Default will be the real test of retail bonds
August 1, 2014
Default will be the real test of retail bonds

That goes some way to allaying suspicions that retail bonds were a top-of-the-market phenomenon that would flop in an era of rising rate expectations. The ‘taper tantrum’ of May 2013 - when the US Federal Reserve announced it would begin to reduce or taper its bond-buying programme, sparking volatility in global capital markets - caused some hiccups in retail bond issuance last summer. Manchester office landlord Bruntwood had to increase the coupon on its £50m retail bond at the last minute, and Irish builders merchant Grafton pulled its issue.

Since then, however, demand has stabilised. This year bond yields have fallen, and the FTSE Orb index is up 4.8 per cent (including income returns).
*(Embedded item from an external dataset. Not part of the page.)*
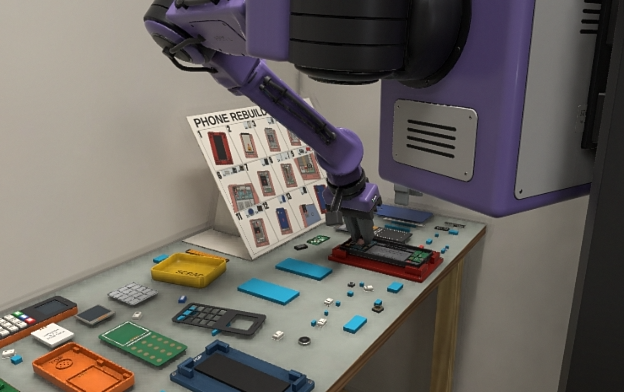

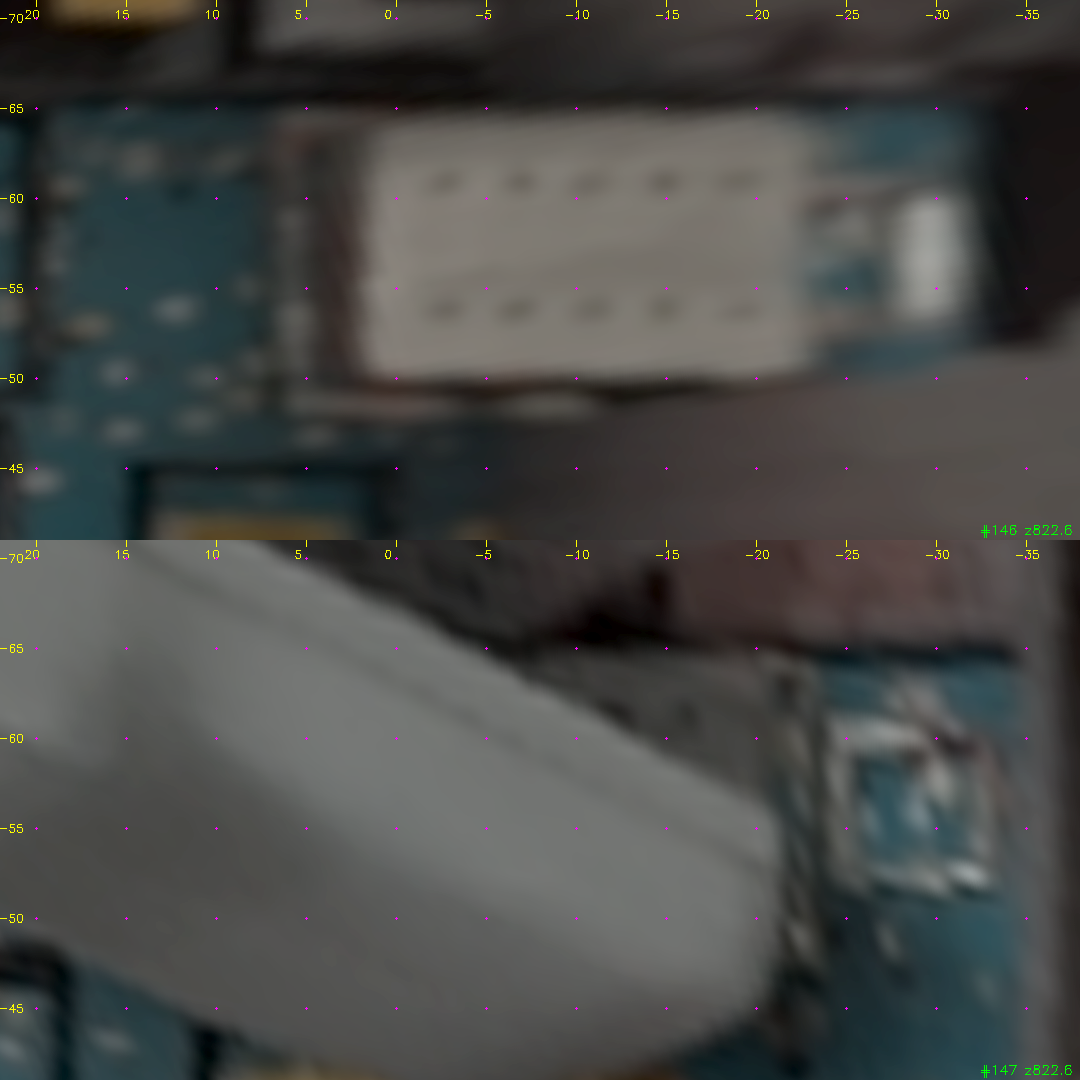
Investors have seemingly shrugged off their worries about a rapid reversal in monetary conditions and resumed the fierce hunt for yield that started back in 2009. Burford’s oversubscribed issue - which came with a 6.5% coupon, but against the backdrop of hawkish comments on the need for rising interest rates from Mark Carney - underlines the point.

The problem with the retail bond market has been lack of supply, not lack of demand. There was only one issue in the second quarter, from Ladbrokes with a coupon of 5.125%. The only other recent launch was from Golden Lane Housing, the property arm of learning disability charity Mencap. Billed as the "first ever retail charity bond" with a coupon of 4.375% over seven years, the issue raised £11m.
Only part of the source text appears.